Ismael Rodríguez / Pek-Mex

Ciudad de México y Beijing son dos urbes que a simple vista comparten poco; tan distantes en forma y función como en sus coordenadas geográficas. Sin embargo, ambas ciudades poseen una historia ancestral que las convierte en el punto de partida de muchas características que modelan la identidad contemporánea de sus países.

Analogías, metalocalidades y transferencias inusitadas, elementos con los que el colectivo multicultural No Design / Design —encabezado por Isaac Landeros e Ismael Rodríguez, en colaboración con MSTDI y coorganizado por 751 D-PARK y la Embajada de México en China— presentó una ruta de exploración entre las dos capitales en el marco de la Semana de Diseño de Beijing 2018: “Pek-Mex: del Reino Medio al Centro de la Luna”. La exposición, la primera del continente americano en la historia del festival internacional, comprende medios interactivos y el diseño de 54 cartas en un juego de lotería que integra sellos con tecnología de realidad aumentada.

Usos y costumbres se comparten para matizar contrastes entre la Ciudad de México y Beijing, apoyándose en íconos culturales y territoriales que los identifican. Pek-Mex, como trazo de origen y destino, propone una plataforma lúdica con dos personajes que enfatizan la conexión en el imaginario oriental: Yaya y Momo invitan a “reconocer semejanzas desde las diferencias”, proverbio que evidencia las coincidencias inadvertidas de lo cotidiano.
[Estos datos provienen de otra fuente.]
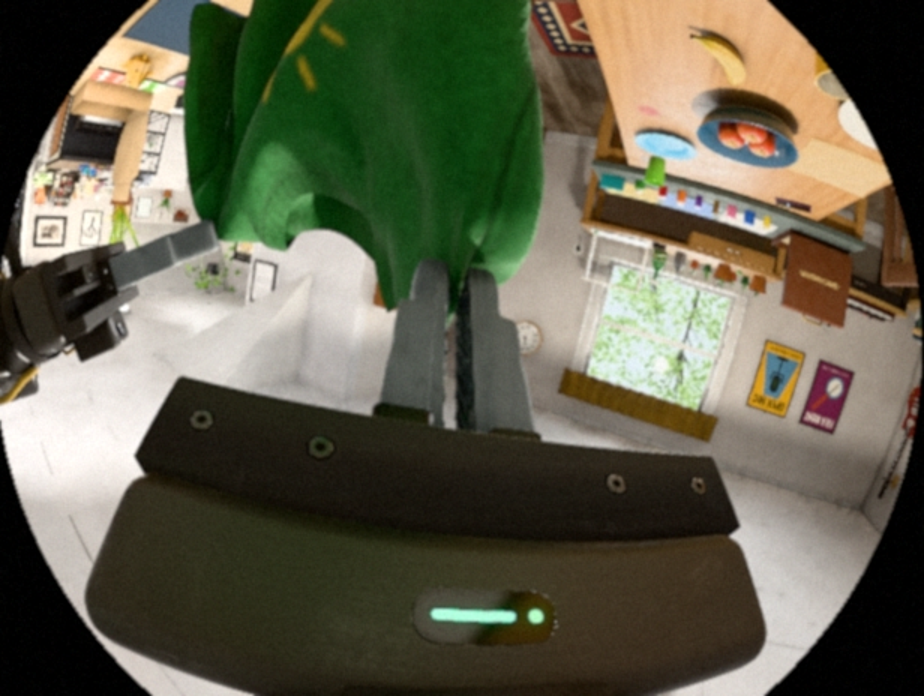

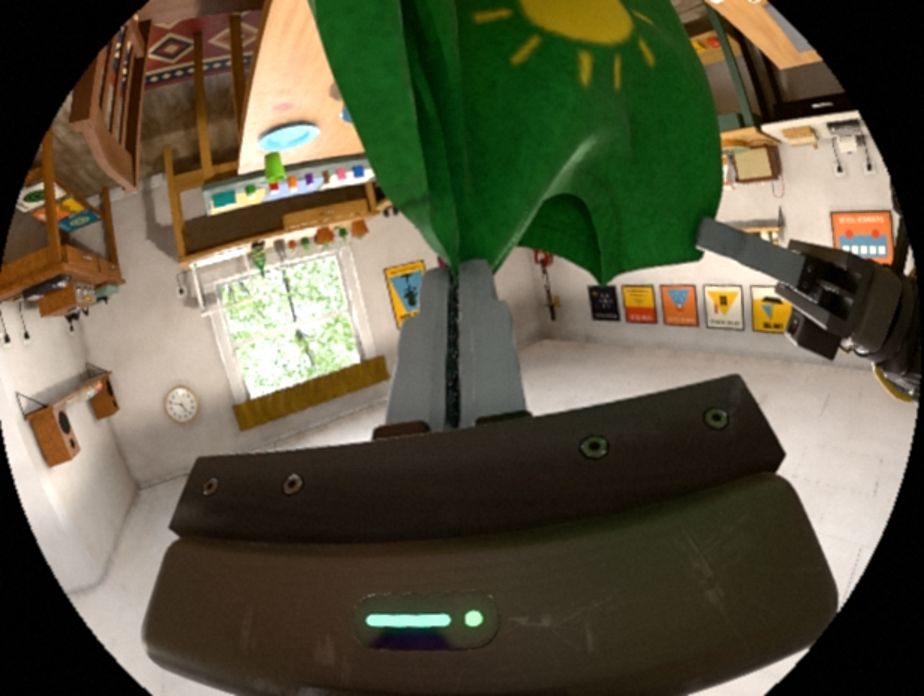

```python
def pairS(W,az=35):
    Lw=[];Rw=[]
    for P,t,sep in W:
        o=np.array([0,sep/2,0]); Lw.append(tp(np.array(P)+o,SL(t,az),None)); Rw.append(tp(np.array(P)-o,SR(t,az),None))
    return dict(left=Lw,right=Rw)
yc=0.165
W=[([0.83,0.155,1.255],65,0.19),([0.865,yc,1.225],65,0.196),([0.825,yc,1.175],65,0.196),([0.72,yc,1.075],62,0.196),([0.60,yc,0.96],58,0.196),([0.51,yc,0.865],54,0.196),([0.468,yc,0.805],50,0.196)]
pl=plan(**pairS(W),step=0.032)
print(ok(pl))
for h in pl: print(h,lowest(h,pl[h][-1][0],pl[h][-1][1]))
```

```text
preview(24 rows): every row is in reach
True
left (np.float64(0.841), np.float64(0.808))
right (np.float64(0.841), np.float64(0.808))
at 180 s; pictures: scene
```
Transitar la ciudad es la manera más auténtica de exponerse a su realidad, aquella en la que se extienden mapas y se construye una imagen personal de la experiencia urbana a múltiples escalas. Los tránsitos bilaterales devienen pictogramas, y con ellos un pedazo de ciudad se superpone. Así, en cada recorrido, en cada trayecto, en cada deambular por las arterias de la Ciudad de México y Beijing, los olores se mezclan, las experiencias coinciden, los espacios se muestran comunes.